Dean actually doesn't expect to learn much, but it's his lucky night. He's on the phone to Sam in less than an hour and Sam's got the car outside the bar ten minutes later.

"What's up?" Sam asks, making a face as Dean motions for him to slide over and let Dean drive.

"You first," Dean says, pulling back out onto the street and following the directions he'd scribbled down on the back of a napkin. "What'd you find out?"

"Steven Eltanin is a 'respected, self-made millionaire' and 'noted philanthropist.'" Sam's making air quotes even as he's flipping through his notebook.

"Self-made how?"

"Nobody ever quite says exactly," Sam says.

"Convenient."

"Careful, man," Sam says, grinning. "You'll make me think you're getting cynical in your old age."

Dean snorts. "And the wife?

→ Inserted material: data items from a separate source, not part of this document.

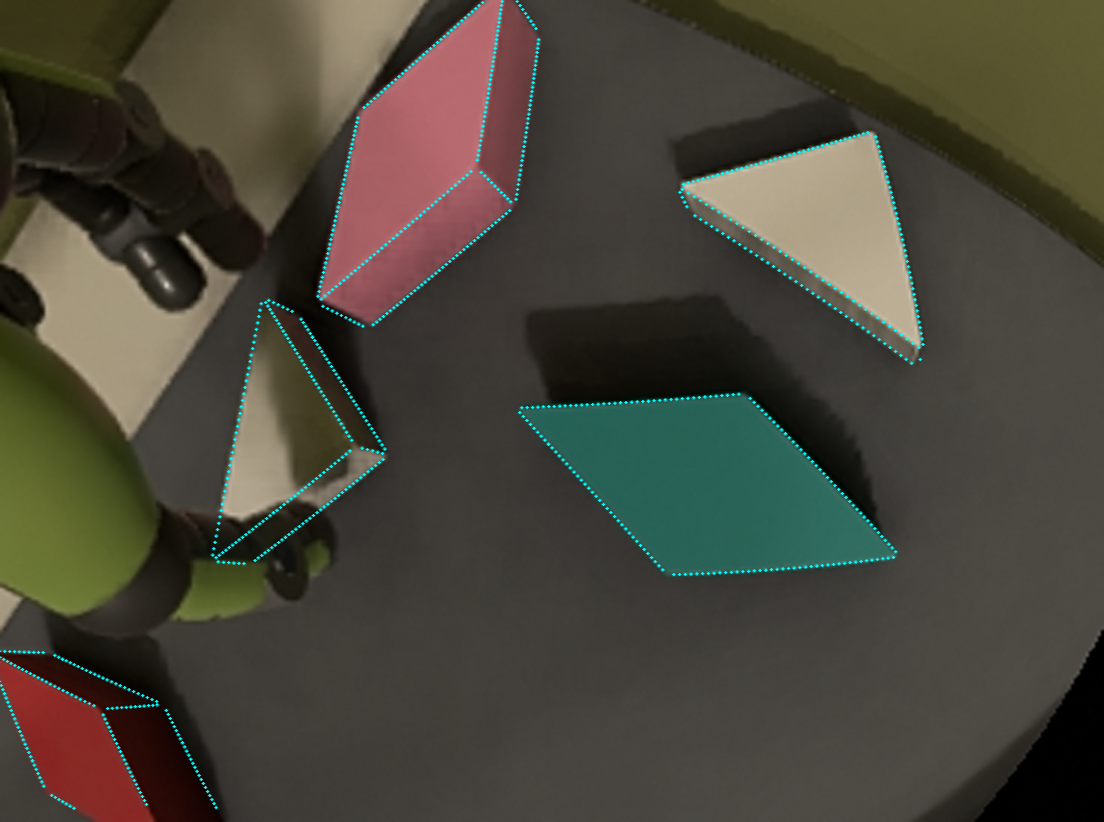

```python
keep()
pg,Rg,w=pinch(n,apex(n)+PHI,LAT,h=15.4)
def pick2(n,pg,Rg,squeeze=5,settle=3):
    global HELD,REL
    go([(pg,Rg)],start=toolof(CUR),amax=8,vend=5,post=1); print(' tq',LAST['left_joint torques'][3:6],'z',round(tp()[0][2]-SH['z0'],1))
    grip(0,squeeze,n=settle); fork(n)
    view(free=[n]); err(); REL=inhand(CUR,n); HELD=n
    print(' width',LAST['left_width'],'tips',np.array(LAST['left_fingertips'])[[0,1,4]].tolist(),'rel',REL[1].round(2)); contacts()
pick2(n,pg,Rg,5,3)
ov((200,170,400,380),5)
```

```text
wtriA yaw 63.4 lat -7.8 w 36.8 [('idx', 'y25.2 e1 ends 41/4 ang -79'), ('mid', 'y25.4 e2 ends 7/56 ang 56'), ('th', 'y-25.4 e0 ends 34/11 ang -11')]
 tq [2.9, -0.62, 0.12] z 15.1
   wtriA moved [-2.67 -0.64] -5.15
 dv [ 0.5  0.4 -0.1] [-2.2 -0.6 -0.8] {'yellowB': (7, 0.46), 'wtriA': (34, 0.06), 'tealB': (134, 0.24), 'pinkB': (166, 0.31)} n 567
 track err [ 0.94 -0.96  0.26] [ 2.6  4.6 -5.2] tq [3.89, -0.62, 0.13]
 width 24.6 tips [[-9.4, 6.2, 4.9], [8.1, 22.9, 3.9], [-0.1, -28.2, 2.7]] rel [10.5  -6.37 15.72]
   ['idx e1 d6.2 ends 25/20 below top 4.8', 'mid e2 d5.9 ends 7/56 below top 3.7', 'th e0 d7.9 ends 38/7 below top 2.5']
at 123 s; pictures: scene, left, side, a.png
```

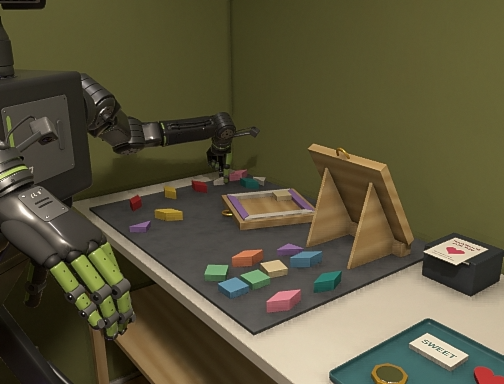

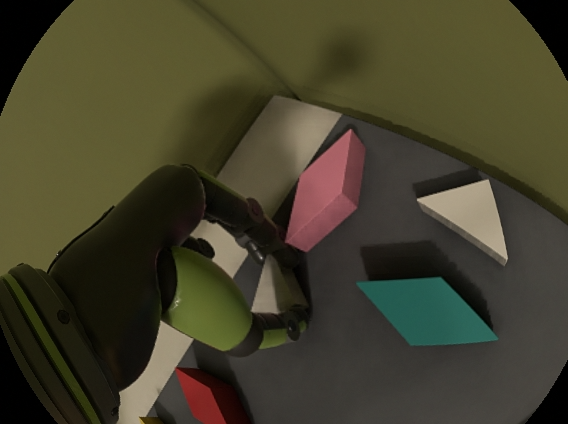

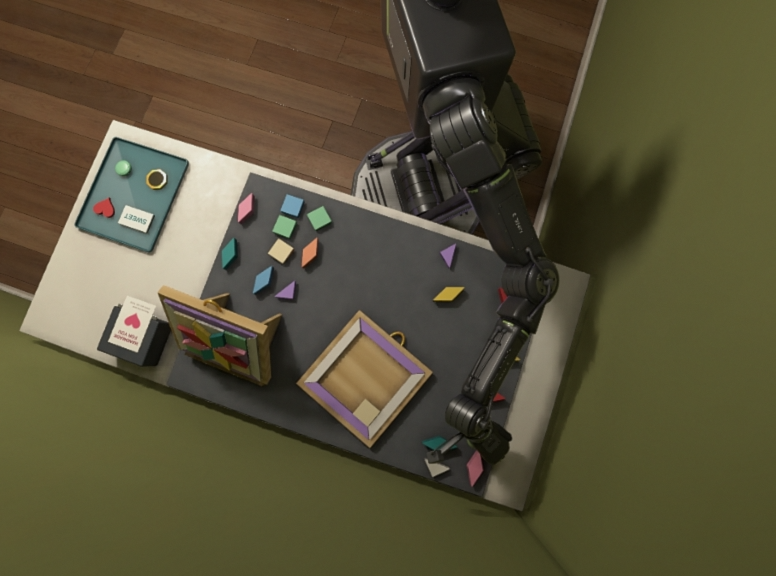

Let me guess… Model? 'Actress?'" he asks, throwing in an air quote or two of his own.

"Try chemical engineer," Sam says and Dean takes his eyes off the road long enough to make sure Sam isn't just fucking with him. "Christiane Morgan. I found a bunch of articles about her: local girl makes good, a full ride to Rensselaer. Summa cum laude, Tau Beta Pi, Omega Chi Epsilon--"

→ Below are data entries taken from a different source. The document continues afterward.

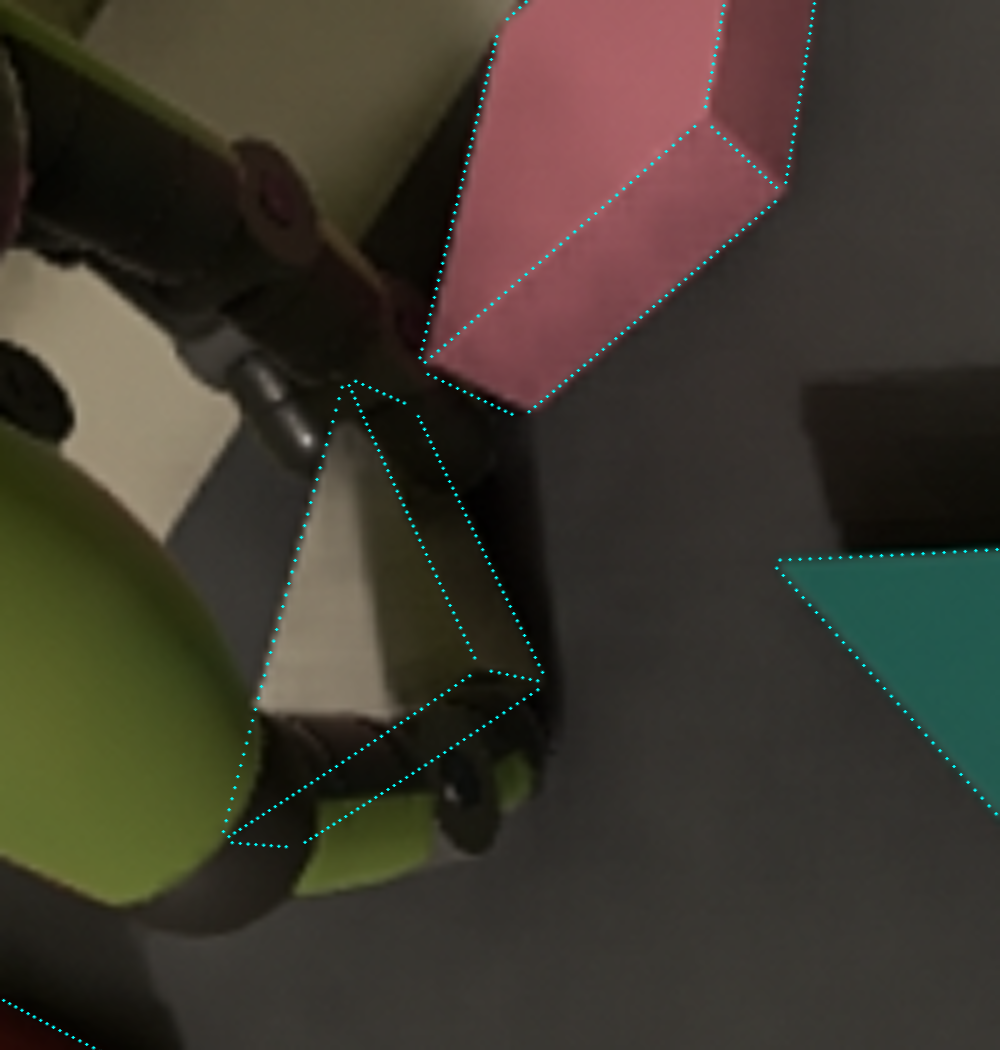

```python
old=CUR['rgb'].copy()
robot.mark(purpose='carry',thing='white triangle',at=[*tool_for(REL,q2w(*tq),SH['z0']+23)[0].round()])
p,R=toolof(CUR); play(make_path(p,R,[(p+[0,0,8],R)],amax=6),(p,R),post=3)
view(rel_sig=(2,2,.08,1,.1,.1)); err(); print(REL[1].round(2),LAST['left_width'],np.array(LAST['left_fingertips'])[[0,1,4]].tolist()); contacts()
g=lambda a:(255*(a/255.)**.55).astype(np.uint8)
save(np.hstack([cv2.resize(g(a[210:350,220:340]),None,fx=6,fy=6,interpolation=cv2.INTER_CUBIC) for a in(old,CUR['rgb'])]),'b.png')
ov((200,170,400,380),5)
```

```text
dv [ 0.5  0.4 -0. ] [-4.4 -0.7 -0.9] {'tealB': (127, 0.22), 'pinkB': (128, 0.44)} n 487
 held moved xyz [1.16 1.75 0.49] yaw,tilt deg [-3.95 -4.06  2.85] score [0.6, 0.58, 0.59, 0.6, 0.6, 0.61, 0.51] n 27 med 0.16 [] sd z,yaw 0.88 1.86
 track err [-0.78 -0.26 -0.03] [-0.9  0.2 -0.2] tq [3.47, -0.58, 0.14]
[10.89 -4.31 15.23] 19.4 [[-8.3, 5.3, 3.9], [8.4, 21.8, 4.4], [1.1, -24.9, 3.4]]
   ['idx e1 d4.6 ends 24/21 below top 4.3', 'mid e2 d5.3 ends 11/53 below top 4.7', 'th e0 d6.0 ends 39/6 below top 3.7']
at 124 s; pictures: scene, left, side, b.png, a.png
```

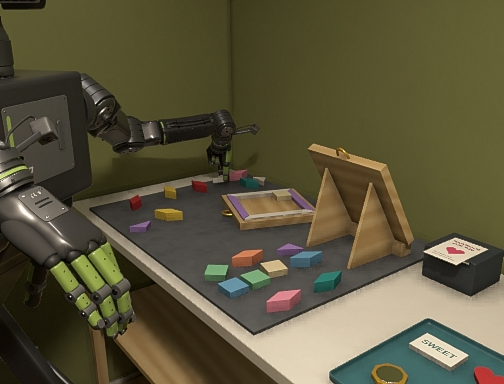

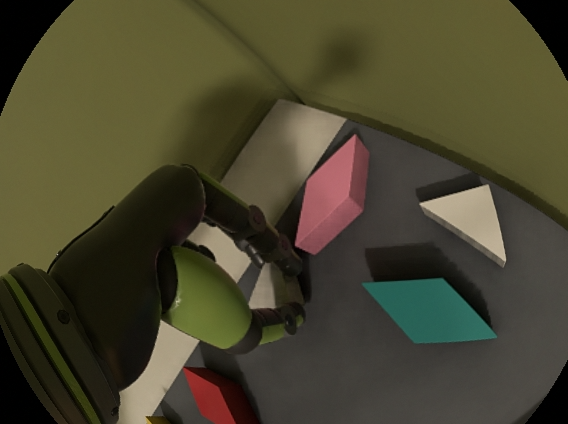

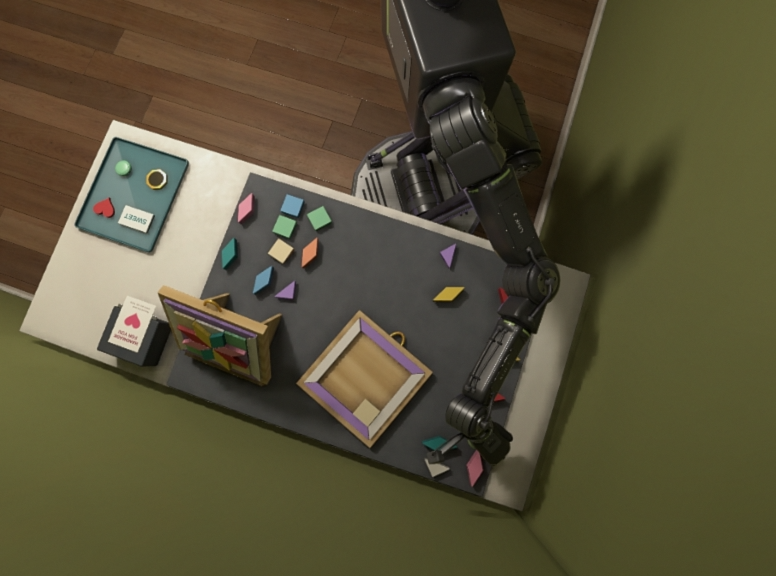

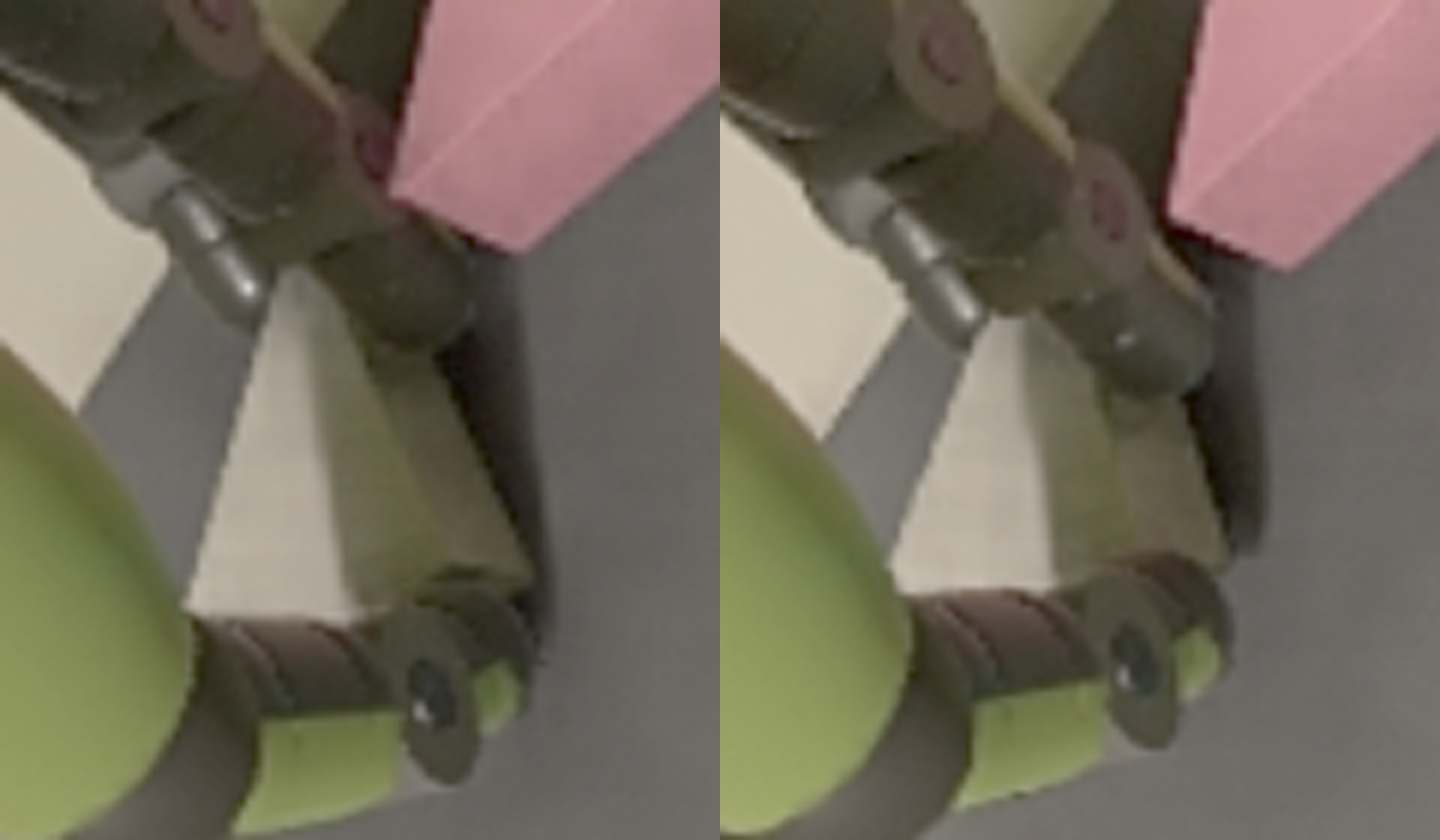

"This is good stuff, I'm assuming," Dean says, reining him in before he goes off in full Sam-nerd mode.

"Yeah," Sam answers. "The best. Gets her undergrad a year early and goes right into a PhD program, but comes back before she finishes her dissertation and ends up married to the guy her father did odd jobs for, who's 20 years older than she is."

"And running drugs."

"Allegedly," Sam says, in what Dean thinks of as his lawyer voice.

"Whatever."

"They live here and in Miami and, I don't know, something about Aspen and Kauai and the Caymans. Three months ago, they had their first child, a boy, and two days ago, 911 gets a call to say the baby is missing."

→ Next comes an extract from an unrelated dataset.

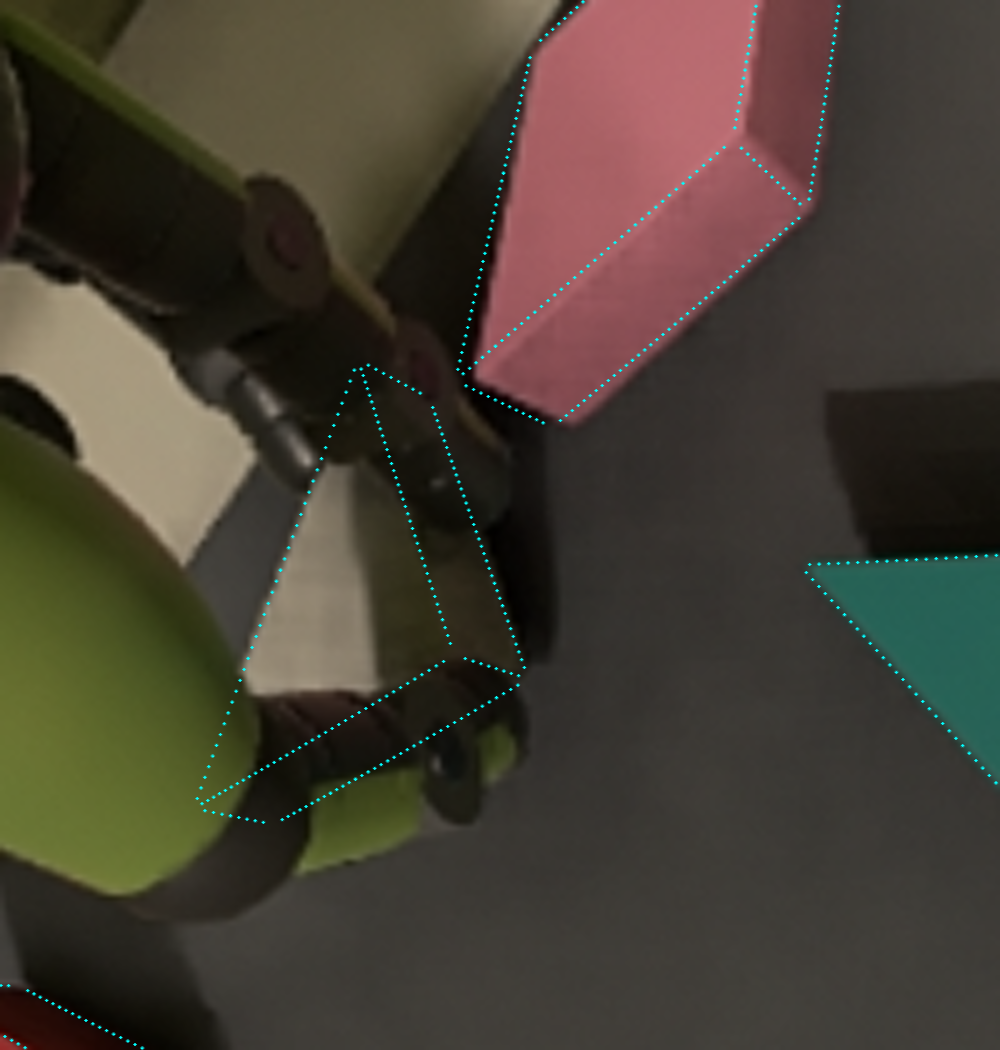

"Okay," Dean says, pulling up next to a small, neat house. "Good to know the public version, because I hit pay dirt at the first bar I walked into and we're about to go talk to her brother."

Dean waits for the props, because, hey, it wasn't like the guy hadn't needed some delicate handling to tell Dean his story, but Sam just opens the car door. "Who are we?" he asks, keeping his voice low.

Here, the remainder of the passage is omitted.